Since I wrote Turntables and things and Turning Tables some of you may have worked out what I had not realised and been laughing at me. I have a turntable from Walthers and a roundhouse from Atlas. According to my 2009 N&Z Walhters catalogue, the Union City roundhouse intended for the Walthers 120' Unions City turntable has a stall angle of 7.5 degrees. The stall angle of the Atlas roundhouse is 15 degrees.

So once I had things set up enough to line up pit tracks to the table, I could see I had a problem. The track had a kink betwixt pit and turntable and not one that was within tolerances and visually quite wrong. So what's a bargain hunter to do? Buy the matching roundhouse? (Buying the Atlas turntable was not an option for me given how un-prototypical it looks, as mentioned in previous postings) The matching roundhouse comes with 6 stalls not three and so would need to be kitbashed to suit regardless of whether it fitted into the space I had. Given I would need to kitbash a new kit, I decided to try my hand at kitbashing what I had instead. With my trusty new saws with many teeth and thin kerfs, it should be simple right?
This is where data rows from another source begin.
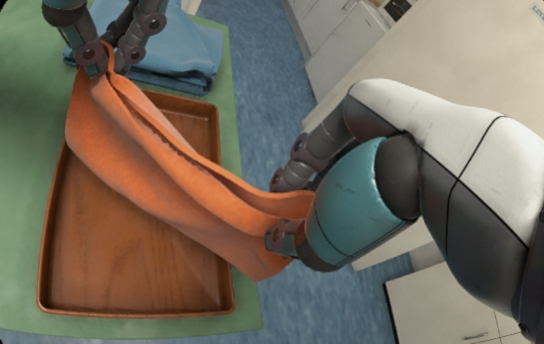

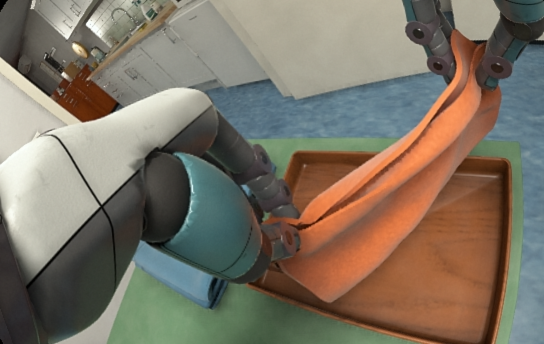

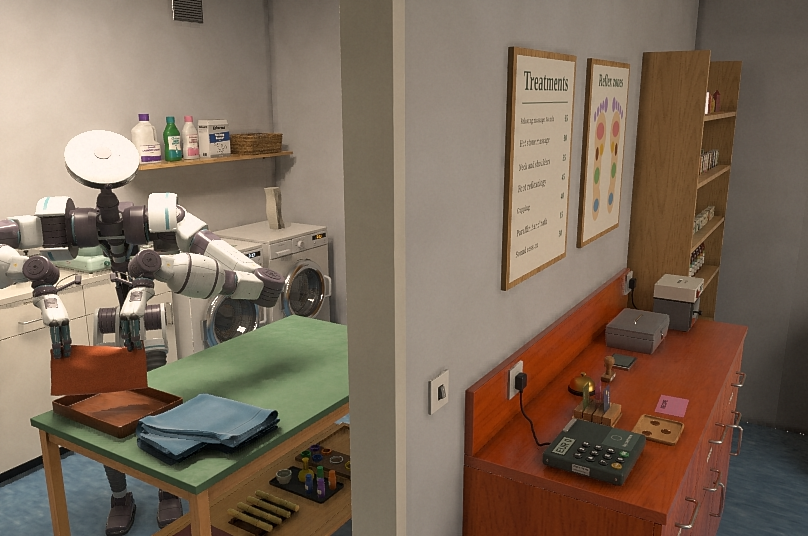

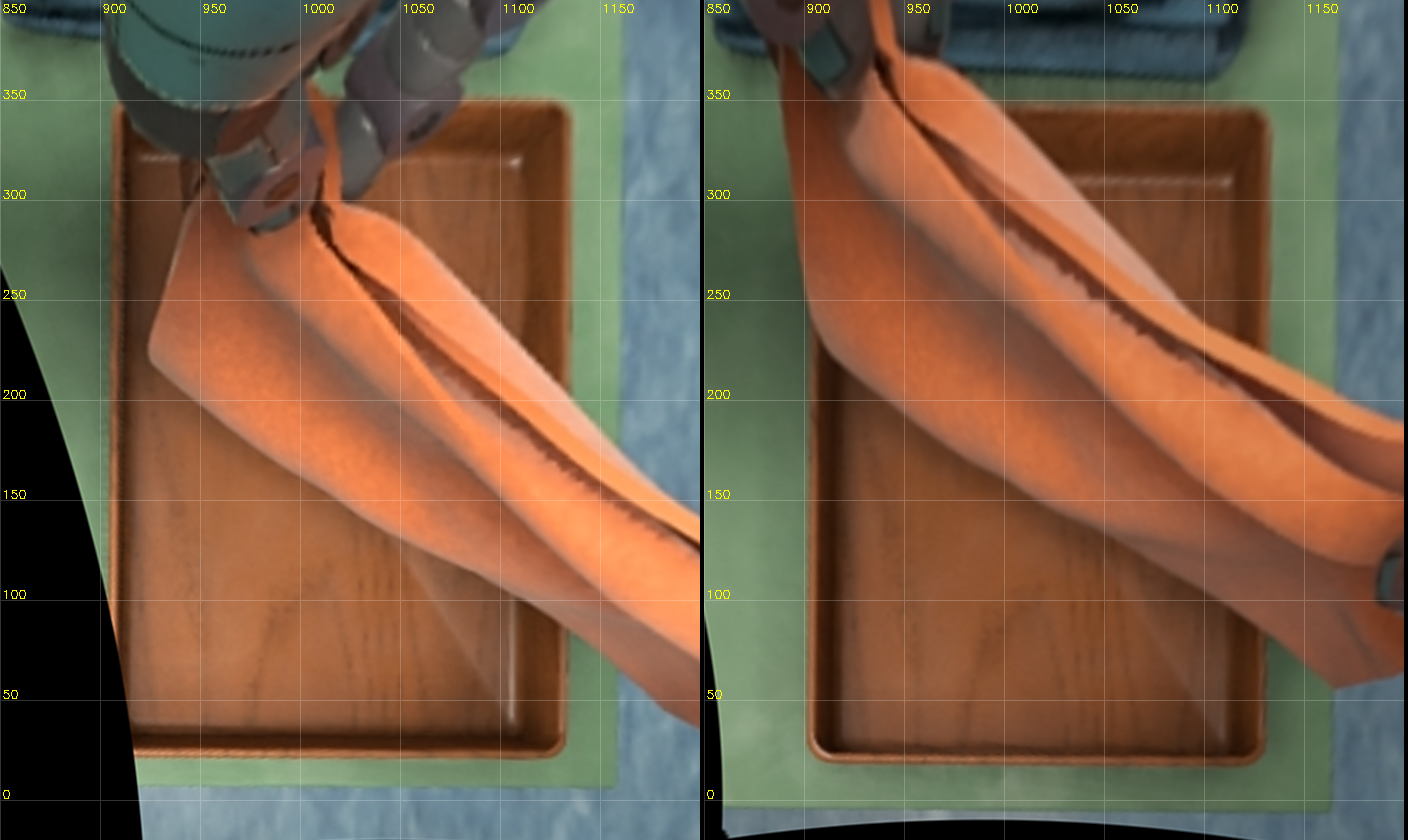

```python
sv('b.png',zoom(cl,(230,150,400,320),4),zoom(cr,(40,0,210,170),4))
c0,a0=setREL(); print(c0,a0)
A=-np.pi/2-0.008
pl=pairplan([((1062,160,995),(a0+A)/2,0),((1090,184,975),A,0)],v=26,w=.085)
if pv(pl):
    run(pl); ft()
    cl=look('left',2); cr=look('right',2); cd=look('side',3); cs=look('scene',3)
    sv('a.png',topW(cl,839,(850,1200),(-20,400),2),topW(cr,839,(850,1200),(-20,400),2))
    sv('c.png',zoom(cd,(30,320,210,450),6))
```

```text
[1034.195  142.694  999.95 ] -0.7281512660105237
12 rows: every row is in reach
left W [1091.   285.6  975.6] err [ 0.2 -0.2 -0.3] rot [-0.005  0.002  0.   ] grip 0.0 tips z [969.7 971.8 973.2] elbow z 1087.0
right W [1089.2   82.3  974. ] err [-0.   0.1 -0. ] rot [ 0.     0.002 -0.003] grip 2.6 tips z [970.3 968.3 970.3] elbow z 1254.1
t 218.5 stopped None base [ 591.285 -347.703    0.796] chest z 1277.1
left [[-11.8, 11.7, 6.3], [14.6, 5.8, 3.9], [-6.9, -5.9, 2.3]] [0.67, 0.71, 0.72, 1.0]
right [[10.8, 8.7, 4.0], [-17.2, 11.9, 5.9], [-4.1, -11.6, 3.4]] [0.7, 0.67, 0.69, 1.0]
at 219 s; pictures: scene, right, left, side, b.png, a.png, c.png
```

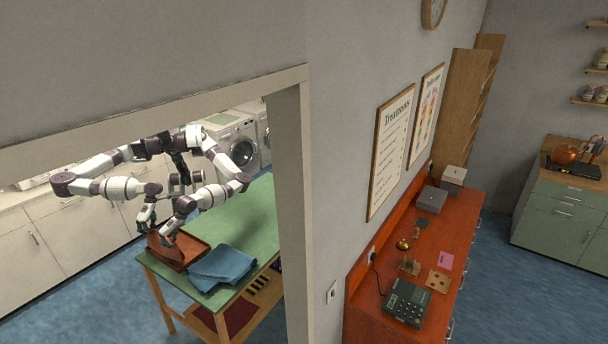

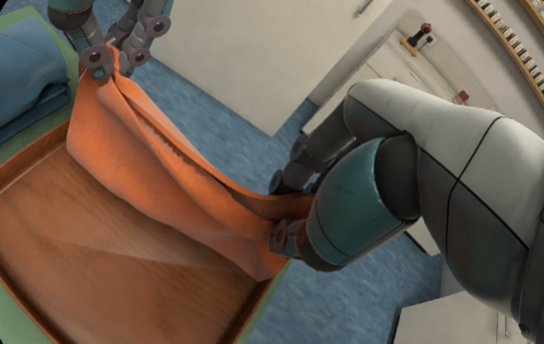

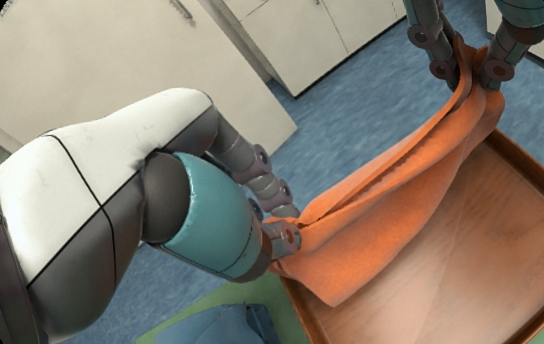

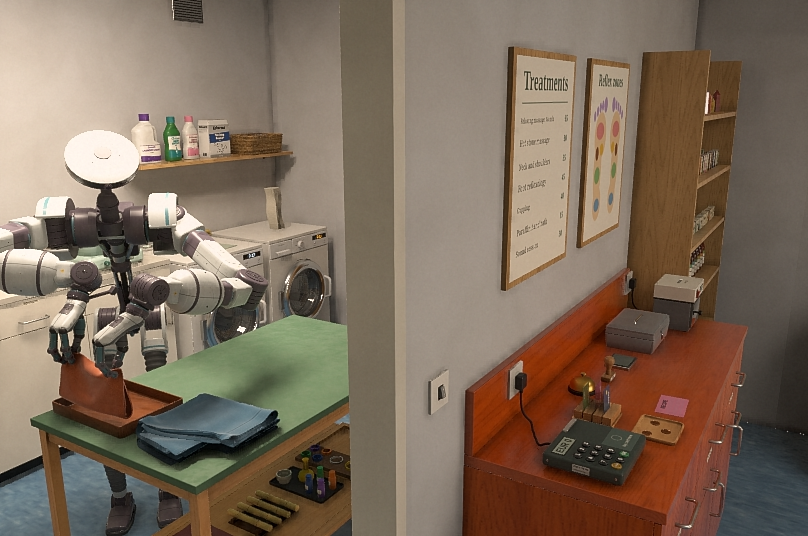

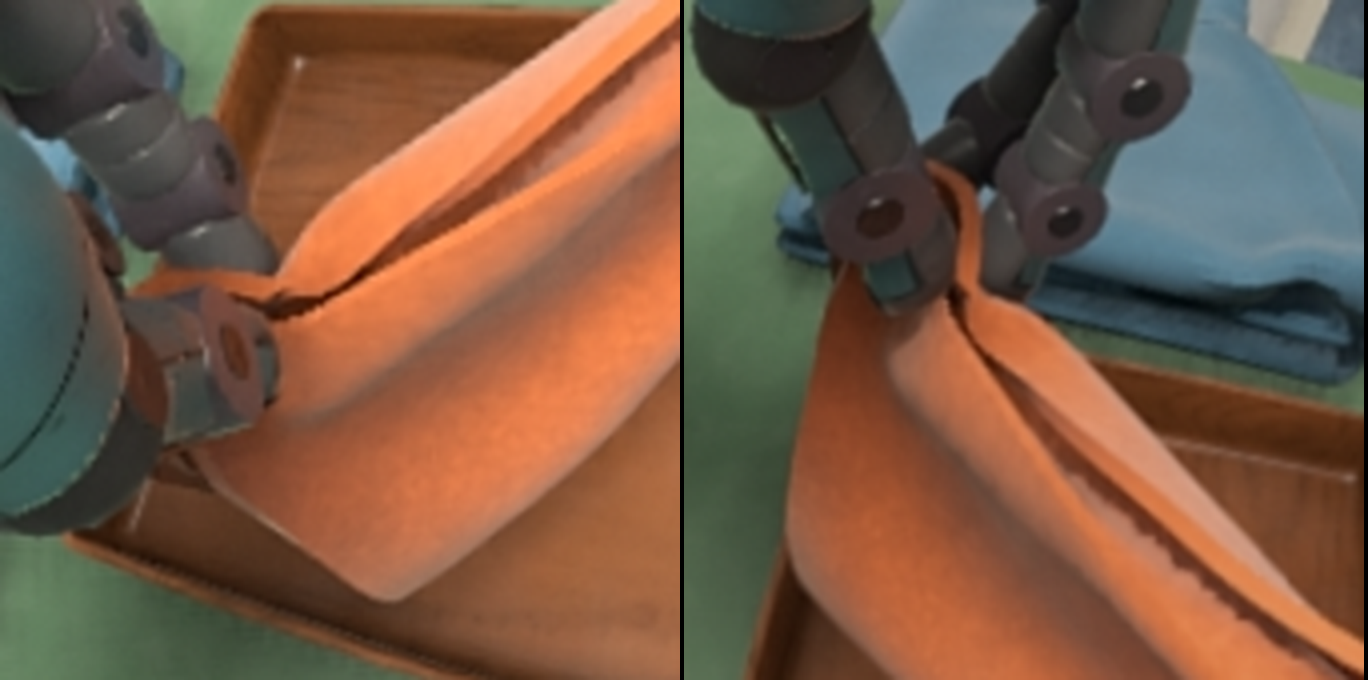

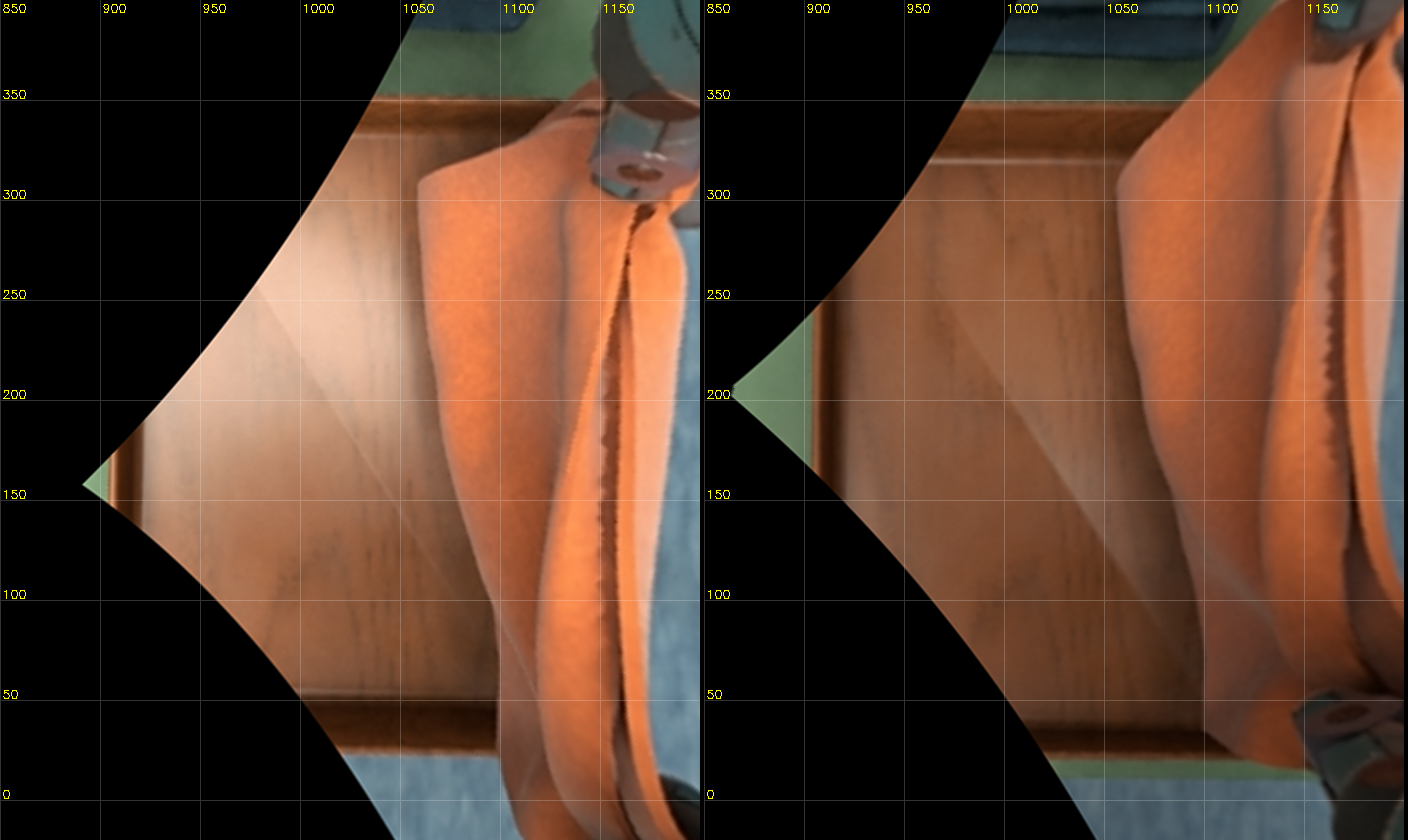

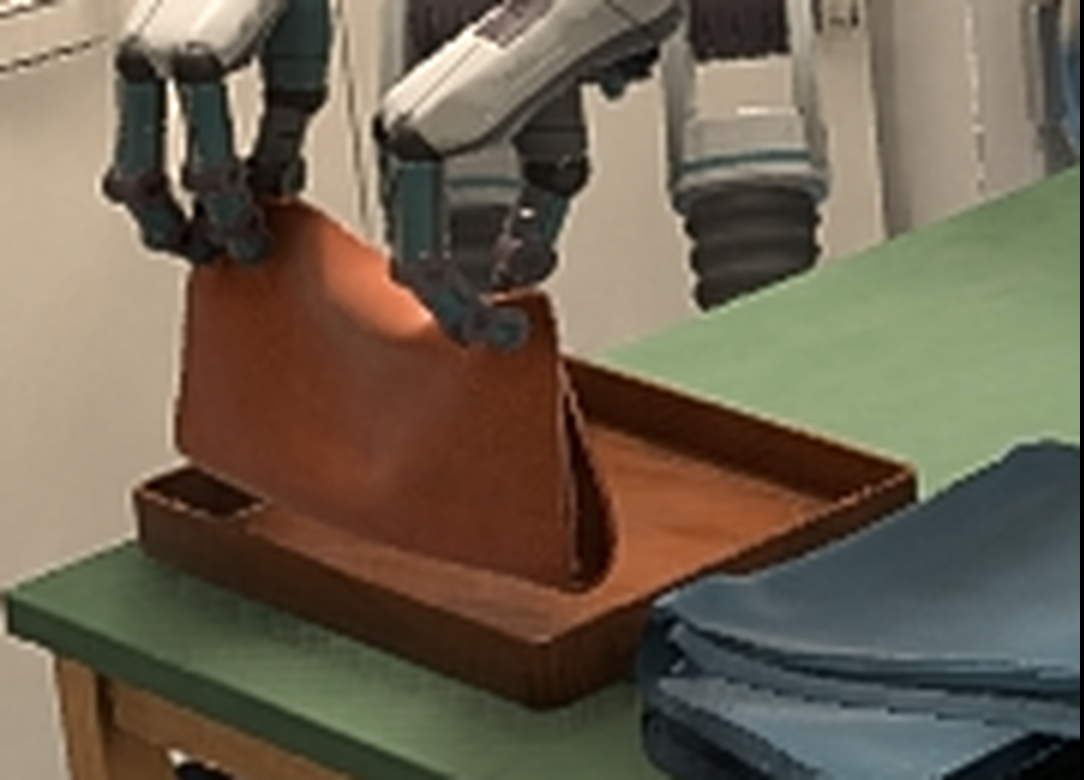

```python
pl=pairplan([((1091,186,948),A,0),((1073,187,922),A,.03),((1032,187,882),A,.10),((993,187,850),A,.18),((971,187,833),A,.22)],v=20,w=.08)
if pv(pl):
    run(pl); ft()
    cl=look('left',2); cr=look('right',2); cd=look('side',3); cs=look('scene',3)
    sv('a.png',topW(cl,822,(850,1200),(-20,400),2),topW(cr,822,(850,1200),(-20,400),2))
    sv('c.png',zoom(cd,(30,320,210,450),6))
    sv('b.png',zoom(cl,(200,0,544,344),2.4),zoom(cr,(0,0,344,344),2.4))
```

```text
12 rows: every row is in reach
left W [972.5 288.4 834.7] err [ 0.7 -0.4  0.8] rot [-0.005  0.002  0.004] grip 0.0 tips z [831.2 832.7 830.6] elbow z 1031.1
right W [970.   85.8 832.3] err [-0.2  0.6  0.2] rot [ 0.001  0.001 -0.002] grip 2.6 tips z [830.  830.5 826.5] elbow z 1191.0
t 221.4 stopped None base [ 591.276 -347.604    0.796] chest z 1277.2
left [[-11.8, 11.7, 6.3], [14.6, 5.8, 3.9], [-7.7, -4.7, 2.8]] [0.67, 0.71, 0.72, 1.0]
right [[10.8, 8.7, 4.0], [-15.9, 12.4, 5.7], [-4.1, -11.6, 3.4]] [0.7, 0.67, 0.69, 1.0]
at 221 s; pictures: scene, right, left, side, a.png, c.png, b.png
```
I have yet to match up the roundhouse walls etc. and I foresee that the doors may require some trickery or adjusting but I am very pleased with how the tracks line up now. Compare the stall/pit to table/bridge transition that appears on the left in the pictures (that lines up pretty well after adjusting) to the stall/pit to table/bridge transition that appears on the left in the pictures (which totally does not line up)

Since those photos were taken, the not matching track has also been adjusted by what seems pretty close to the right amount. So far then I am very happy with the results and look forward to finding the right height to raise the turntable bridge track to line up with the pit/stall tracks. But all that will have to wait for the next instalment pertaining to turning tables, thank you Adele!

Tuesday, 9 October 2012

October School Holidays

Some time ago I wrote up about some benchwork for a layout and you may be wondering how it is going. Something I have learnt that model railroading encompasses many fields and skills. Also that scale is what you make of it. Smaller scales mean omitting details where it is not possible to model the detail realistically. Larger scales demand more detail as the absence of items is able to be picked up by the eye, luckily material strength and so on allow us to add detail as the scales increase in size. And then there is the ultimate scale, 12 inches = 1 foot, or 1:1. One might think that objects are no longer a model at this size, but models are a representation of the real thing, not the real thing, no matter what the size. So it is that recently I made a model of a clap board. It had to look like a clap board and sound like a clap board, but not be a clap board in other particular.

Over these October school holidays I took some leave from work and the time had come to bite the bullet with doing something with the plywood that had been cut for a baseboard for a future layout. We have a nice corner in our front entry way and we have needed another bookshelf for some time now. All these things came together in a perfect storm as I had time to do something about all these things. And so a bookshelf has been born courtesy of the plywood panels. Add some fancy hard wood trimming with and without detail and it is well on the way. This had to be more than a model but used some of the skills I have learnt about wood as part of railway modelling over the years.

Also mentioned less time ago I am detailing a Dapol Autocoach with the Dart casting kit. After painting the interior of the coach, I have started doing the body detail of the coach. As has been noted by others elsewhere the floor mounted cab controls both look higher than they do in the prototype so I have not affixed them inside just yet. Currently there are handrails, lamp irons and steps now replacing the moulded versions on the front of the cab as below.